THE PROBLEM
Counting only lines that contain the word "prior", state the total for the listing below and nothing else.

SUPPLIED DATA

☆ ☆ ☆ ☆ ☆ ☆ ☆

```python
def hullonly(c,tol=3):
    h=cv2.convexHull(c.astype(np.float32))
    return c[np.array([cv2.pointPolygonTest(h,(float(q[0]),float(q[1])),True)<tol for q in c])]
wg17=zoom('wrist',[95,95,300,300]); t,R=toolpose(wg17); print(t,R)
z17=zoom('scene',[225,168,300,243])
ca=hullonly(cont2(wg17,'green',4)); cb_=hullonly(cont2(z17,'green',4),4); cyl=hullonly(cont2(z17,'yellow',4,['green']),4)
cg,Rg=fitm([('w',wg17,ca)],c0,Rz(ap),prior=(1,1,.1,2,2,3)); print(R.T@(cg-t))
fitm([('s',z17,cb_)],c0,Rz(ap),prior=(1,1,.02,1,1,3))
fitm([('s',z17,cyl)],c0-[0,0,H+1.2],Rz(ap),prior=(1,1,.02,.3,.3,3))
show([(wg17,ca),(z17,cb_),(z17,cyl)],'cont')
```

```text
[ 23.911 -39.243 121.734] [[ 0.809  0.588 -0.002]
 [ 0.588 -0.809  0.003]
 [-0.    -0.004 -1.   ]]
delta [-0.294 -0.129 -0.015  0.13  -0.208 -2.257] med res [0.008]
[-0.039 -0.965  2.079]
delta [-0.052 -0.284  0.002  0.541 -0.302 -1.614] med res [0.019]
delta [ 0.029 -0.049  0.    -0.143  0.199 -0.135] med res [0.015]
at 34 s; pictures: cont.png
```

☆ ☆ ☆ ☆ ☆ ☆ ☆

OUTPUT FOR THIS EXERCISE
3